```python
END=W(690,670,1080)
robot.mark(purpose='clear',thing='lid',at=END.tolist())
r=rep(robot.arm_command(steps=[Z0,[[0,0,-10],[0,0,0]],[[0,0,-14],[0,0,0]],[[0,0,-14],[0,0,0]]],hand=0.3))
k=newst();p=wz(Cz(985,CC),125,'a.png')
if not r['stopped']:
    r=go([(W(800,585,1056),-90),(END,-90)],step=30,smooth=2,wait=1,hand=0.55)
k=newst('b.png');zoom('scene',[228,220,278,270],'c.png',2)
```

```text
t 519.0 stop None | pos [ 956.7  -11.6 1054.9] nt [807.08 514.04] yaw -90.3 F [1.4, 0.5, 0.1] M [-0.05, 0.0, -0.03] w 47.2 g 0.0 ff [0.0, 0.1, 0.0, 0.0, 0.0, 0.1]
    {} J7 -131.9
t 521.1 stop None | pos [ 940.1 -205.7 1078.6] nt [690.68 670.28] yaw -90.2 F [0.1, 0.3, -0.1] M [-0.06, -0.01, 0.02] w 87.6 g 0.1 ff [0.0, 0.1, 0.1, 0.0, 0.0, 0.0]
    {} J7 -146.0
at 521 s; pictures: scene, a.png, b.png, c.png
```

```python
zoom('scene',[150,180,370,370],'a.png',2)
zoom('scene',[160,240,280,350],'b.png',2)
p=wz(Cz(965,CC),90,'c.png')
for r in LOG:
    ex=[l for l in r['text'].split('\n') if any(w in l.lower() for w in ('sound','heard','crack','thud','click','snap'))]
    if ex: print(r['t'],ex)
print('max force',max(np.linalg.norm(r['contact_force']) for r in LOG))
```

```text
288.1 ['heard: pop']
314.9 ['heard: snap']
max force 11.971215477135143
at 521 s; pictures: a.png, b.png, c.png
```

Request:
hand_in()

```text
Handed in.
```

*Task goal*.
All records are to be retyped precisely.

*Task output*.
```python
END=W(690,670,1080)
robot.mark(purpose='clear',thing='lid',at=END.tolist())
r=rep(robot.arm_command(steps=[Z0,[[0,0,-10],[0,0,0]],[[0,0,-14],[0,0,0]],[[0,0,-14],[0,0,0]]],hand=0.3))
k=newst();p=wz(Cz(985,CC),125,'a.png')
if not r['stopped']:
    r=go([(W(800,585,1056),-90),(END,-90)],step=30,smooth=2,wait=1,hand=0.55)
k=newst('b.png');zoom('scene',[228,220,278,270],'c.png',2)
```

```text
t 519.0 stop None | pos [ 956.7  -11.6 1054.9] nt [807.08 514.04] yaw -90.3 F [1.4, 0.5, 0.1] M [-0.05, 0.0, -0.03] w 47.2 g 0.0 ff [0.0, 0.1, 0.0, 0.0, 0.0, 0.1]
    {} J7 -131.9
t 521.1 stop None | pos [ 940.1 -205.7 1078.6] nt [690.68 670.28] yaw -90.2 F [0.1, 0.3, -0.1] M [-0.06, -0.01, 0.02] w 87.6 g 0.1 ff [0.0, 0.1, 0.1, 0.0, 0.0, 0.0]
    {} J7 -146.0
at 521 s; pictures: scene, a.png, b.png, c.png
```

```python
zoom('scene',[150,180,370,370],'a.png',2)
zoom('scene',[160,240,280,350],'b.png',2)
p=wz(Cz(965,CC),90,'c.png')
for r in LOG:
    ex=[l for l in r['text'].split('\n') if any(w in l.lower() for w in ('sound','heard','crack','thud','click','snap'))]
    if ex: print(r['t'],ex)
print('max force',max(np.linalg.norm(r['contact_force']) for r in LOG))
```

```text
288.1 ['heard: pop']
314.9 ['heard: snap']
max force 11.971215477135143
at 521 s; pictures: a.png, b.png, c.png
```

Request:
hand_in()

```text
Handed in.
```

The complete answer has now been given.